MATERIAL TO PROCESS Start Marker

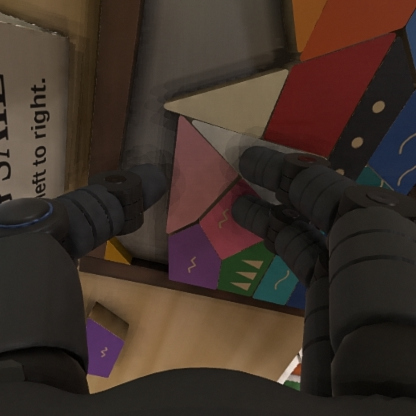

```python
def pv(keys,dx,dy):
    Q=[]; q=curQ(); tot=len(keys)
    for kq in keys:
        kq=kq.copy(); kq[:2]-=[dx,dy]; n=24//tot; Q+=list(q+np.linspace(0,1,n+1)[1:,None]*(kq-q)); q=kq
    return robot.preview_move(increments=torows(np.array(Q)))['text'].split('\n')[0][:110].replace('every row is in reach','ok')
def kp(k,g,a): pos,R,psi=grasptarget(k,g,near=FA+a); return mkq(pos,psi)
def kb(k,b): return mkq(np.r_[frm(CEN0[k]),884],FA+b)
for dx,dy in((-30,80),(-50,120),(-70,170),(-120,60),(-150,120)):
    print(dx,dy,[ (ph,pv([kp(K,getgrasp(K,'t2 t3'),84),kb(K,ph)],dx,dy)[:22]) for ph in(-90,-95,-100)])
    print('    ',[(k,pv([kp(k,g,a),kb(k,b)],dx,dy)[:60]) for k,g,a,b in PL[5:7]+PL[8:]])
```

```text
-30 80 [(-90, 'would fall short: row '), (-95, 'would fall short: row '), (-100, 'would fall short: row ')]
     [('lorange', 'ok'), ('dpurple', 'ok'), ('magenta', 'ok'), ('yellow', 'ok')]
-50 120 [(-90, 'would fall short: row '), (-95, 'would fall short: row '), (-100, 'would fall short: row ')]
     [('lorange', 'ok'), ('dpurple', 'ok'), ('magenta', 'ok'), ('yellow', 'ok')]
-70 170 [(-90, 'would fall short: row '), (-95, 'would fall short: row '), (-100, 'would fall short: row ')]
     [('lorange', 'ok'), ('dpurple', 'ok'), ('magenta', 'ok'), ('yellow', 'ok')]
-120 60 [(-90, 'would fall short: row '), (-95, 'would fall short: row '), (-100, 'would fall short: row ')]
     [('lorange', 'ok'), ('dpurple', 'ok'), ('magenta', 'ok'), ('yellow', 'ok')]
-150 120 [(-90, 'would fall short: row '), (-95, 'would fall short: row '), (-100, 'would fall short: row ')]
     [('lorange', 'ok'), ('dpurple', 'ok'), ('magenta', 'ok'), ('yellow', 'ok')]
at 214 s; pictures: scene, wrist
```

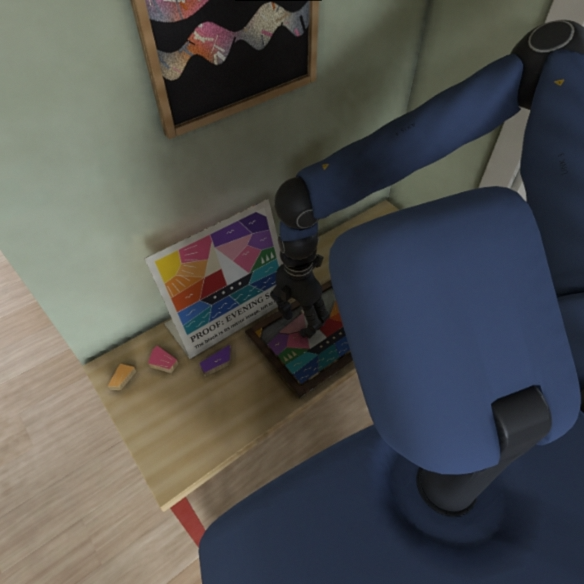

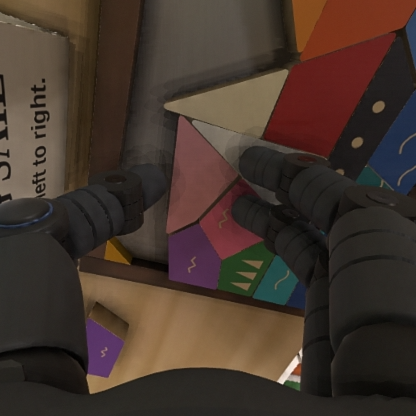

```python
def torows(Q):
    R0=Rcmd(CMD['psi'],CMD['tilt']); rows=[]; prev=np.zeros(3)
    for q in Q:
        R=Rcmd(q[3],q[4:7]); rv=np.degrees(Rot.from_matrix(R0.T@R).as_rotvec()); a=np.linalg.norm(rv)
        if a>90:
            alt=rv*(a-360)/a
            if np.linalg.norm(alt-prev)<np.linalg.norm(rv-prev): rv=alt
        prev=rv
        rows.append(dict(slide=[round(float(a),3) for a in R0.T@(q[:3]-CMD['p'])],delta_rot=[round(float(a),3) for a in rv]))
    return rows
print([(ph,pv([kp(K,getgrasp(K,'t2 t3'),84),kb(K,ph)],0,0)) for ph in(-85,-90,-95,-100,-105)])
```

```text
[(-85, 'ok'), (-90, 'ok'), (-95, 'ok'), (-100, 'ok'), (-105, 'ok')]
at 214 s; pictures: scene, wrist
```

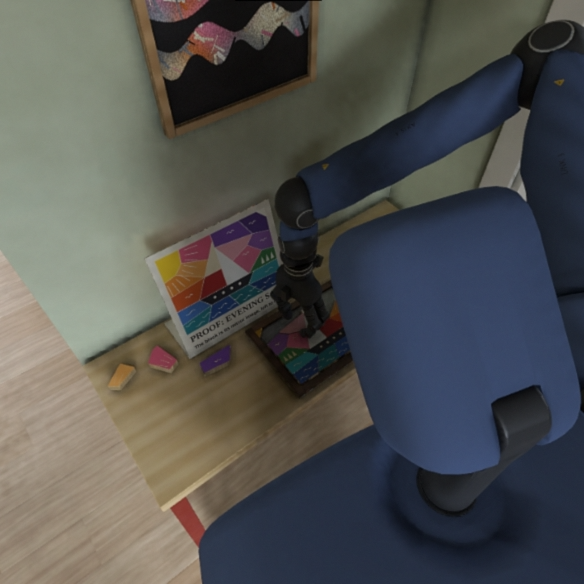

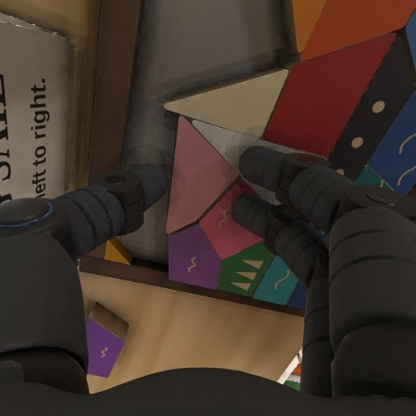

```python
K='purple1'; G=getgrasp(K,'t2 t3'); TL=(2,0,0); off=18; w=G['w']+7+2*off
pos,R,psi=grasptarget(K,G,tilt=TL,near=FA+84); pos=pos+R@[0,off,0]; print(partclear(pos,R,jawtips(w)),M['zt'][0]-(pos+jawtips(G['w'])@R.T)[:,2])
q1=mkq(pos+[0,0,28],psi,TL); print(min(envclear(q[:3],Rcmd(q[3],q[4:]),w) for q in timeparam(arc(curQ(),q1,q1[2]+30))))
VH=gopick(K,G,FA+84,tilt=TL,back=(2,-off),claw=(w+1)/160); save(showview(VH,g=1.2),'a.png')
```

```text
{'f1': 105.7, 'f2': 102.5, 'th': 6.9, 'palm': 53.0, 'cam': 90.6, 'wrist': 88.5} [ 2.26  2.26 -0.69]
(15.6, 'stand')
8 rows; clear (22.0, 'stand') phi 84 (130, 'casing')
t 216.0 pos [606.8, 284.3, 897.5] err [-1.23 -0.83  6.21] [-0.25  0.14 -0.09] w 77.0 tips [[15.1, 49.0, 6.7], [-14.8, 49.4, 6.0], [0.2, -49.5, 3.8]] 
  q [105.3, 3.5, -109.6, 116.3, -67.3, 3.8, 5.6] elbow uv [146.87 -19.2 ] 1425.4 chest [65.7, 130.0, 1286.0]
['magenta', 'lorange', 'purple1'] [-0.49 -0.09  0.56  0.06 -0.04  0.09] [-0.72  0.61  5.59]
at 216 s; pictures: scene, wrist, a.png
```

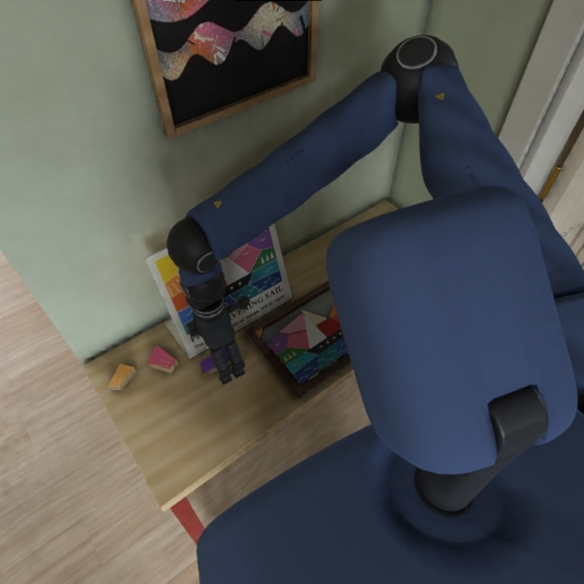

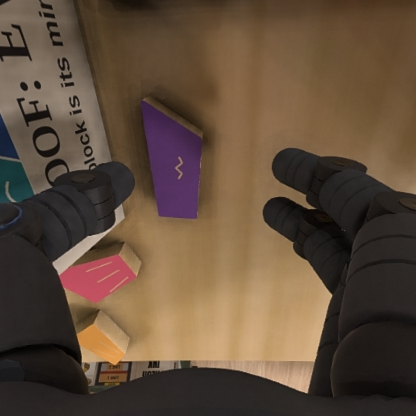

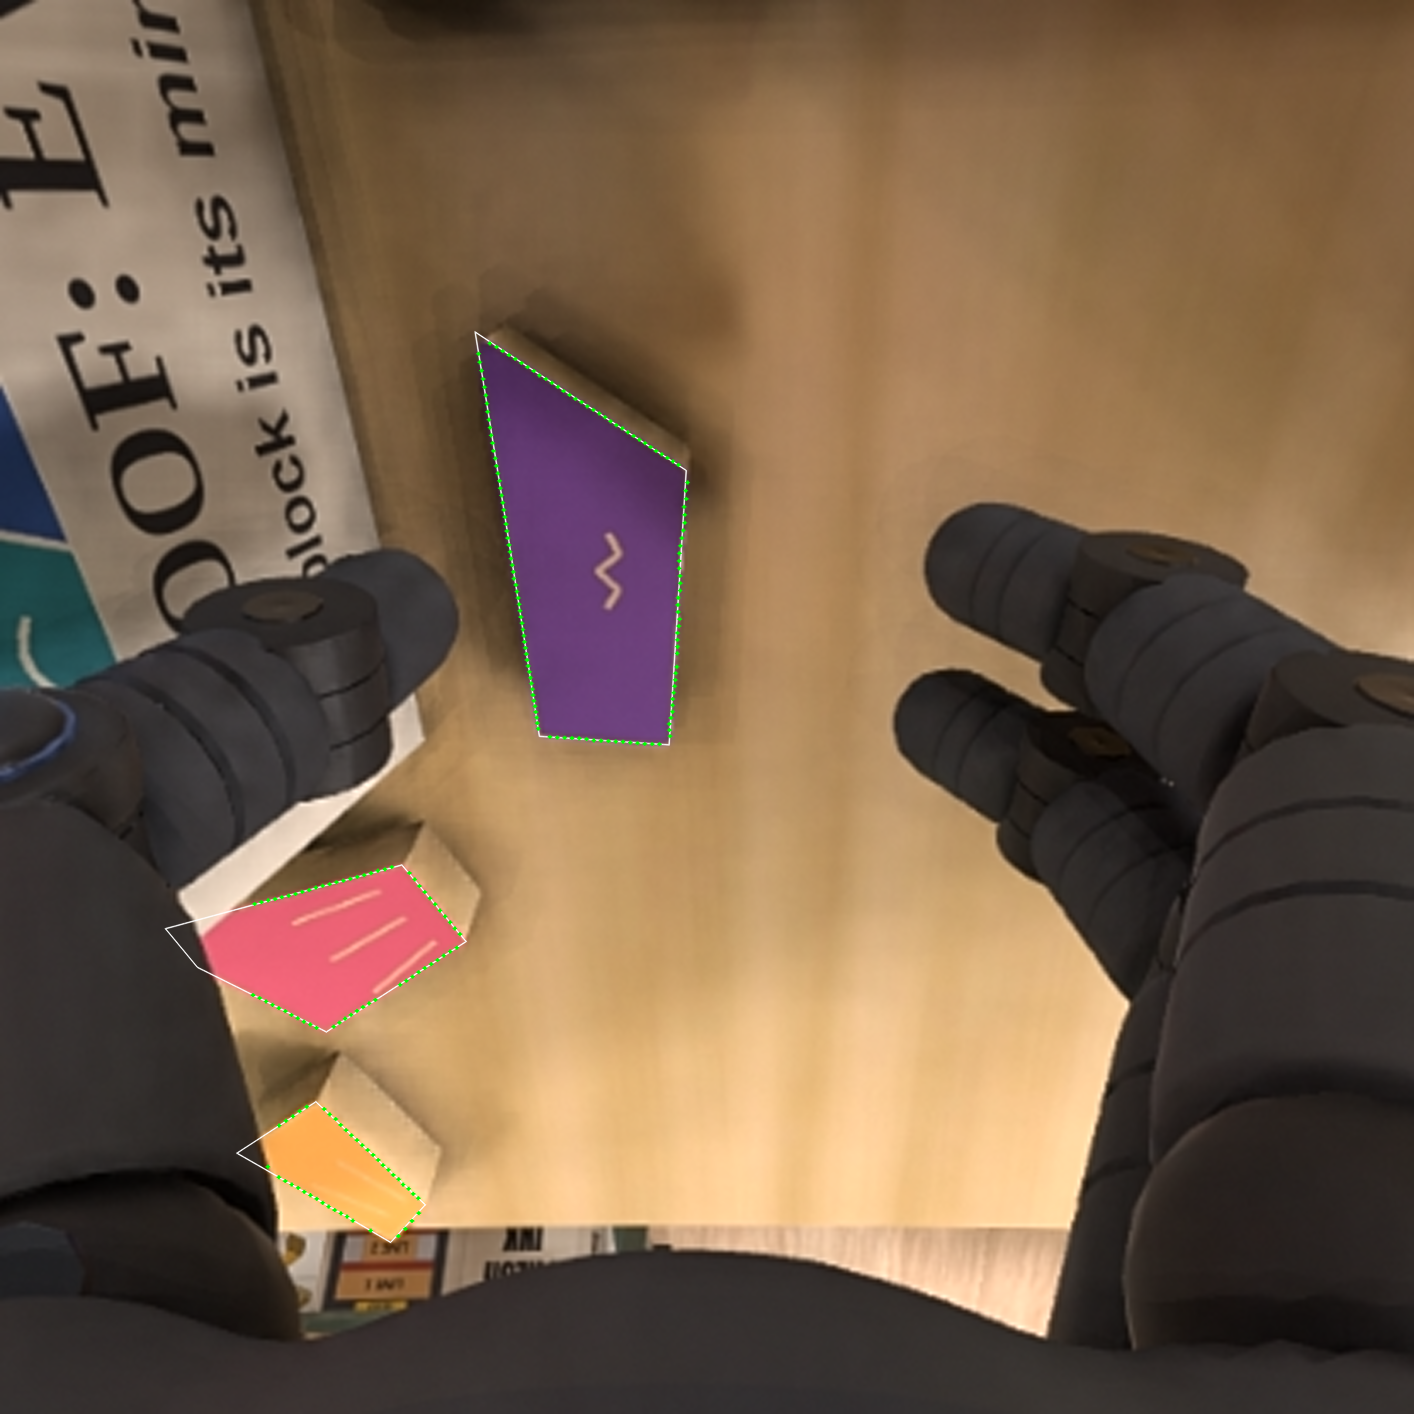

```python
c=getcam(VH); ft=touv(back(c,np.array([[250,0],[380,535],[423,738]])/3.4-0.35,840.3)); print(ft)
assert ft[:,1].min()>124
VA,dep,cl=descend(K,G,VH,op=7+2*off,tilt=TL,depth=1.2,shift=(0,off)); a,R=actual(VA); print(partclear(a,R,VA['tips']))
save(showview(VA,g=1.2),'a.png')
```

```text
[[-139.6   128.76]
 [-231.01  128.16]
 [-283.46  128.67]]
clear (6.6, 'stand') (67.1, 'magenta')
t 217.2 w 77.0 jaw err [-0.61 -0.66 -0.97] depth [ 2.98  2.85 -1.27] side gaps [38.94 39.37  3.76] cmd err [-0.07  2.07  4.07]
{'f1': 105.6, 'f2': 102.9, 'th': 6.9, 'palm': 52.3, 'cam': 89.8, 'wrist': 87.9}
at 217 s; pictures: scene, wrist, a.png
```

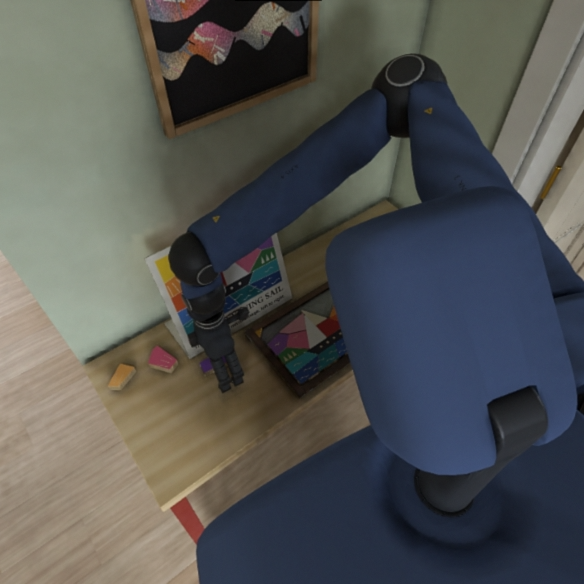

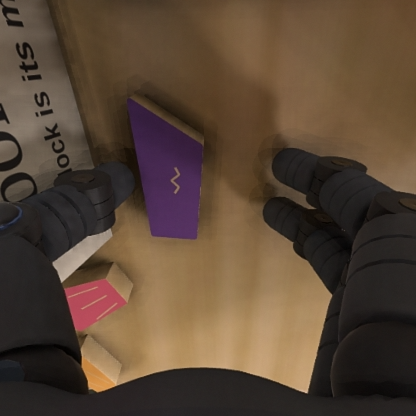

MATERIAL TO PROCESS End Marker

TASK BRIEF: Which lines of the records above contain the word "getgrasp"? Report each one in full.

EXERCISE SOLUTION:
    print(dx,dy,[ (ph,pv([kp(K,getgrasp(K,'t2 t3'),84),kb(K,ph)],dx,dy)[:22]) for ph in(-90,-95,-100)])
print([(ph,pv([kp(K,getgrasp(K,'t2 t3'),84),kb(K,ph)],0,0)) for ph in(-85,-90,-95,-100,-105)])
K='purple1'; G=getgrasp(K,'t2 t3'); TL=(2,0,0); off=18; w=G['w']+7+2*off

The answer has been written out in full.